Florence Schaffner was the attendant on Flight 305 who took Cooper's note in the back seat that night. At first, according to Gray's report, she thought Cooper was hitting on her and dropped the note in her purse. But he insisted she read it.
“Miss, I have a bomb in my briefcase. I want you to sit by me,” it said.
Schaffner provided the FBI with a description of Cooper, from which emerged a composite sketch that exists today as the best likeness. She called a photo of Ken Christiansen the closest match of the dozens she'd seen.

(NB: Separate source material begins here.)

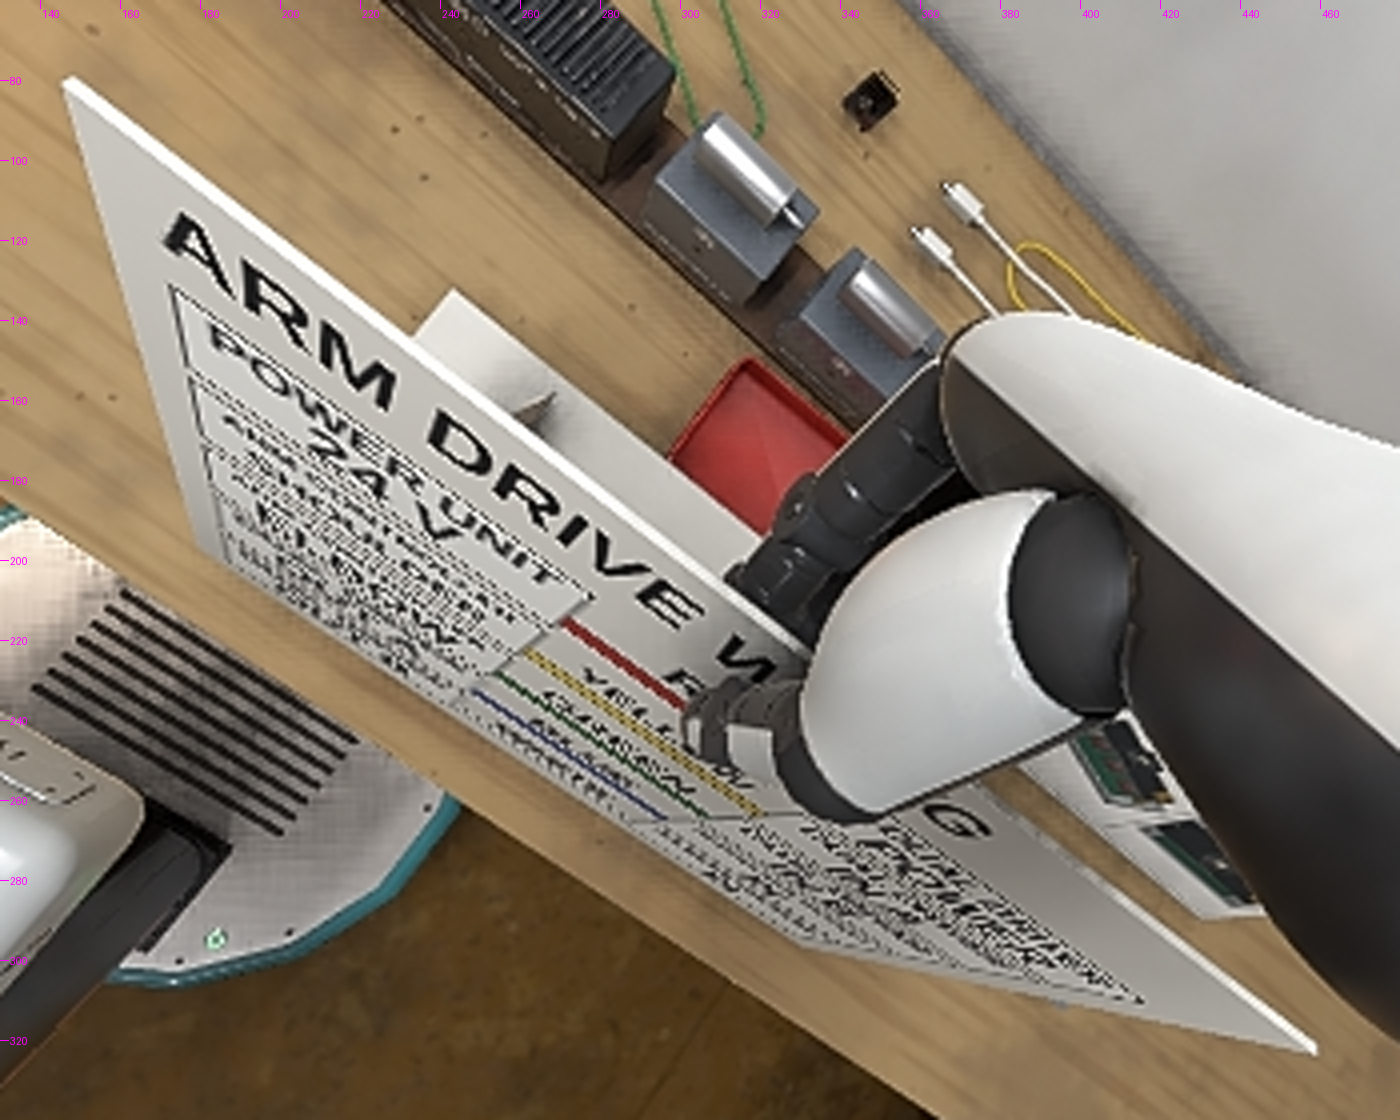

But the Seattle office of the FBI dismissed the Christiansen theory. The agency had already heard of it several years before.
Besides the discrepancy in size, “the witness (Schaffner) was very clear on the eye color,” an FBI spokesman told reporters in late October. “She very distinctly remembers looking into his brown eyes. This person had hazel eyes. He's not considered a viable suspect.”
Larry Carr is the FBI's latest lead agent on the Cooper case. A couple of weeks ago, he released evidence theretofore held in confidence - the necktie Cooper left behind on the plane, and the notes Cooper and Schaffner scribbled on the Portland-to-Seattle flight. Carr hopes that by releasing such items, memories will be jogged and new leads will be generated.
That, in turn, will inevitably add new fuel for the D.B. Cooper myth-making machine.
When Schwarz stopped by the Missoulian to drop off the magazine article, he told a receptionist he wished to speak to an editor or reporter about D.B. Cooper.
“Her eyebrows raised, and she said, ‘Oh, I remember him,' ” Schwarz said with a chuckle. “He isn't completely lost. But I think there are a lot of generations that don't know much about him.”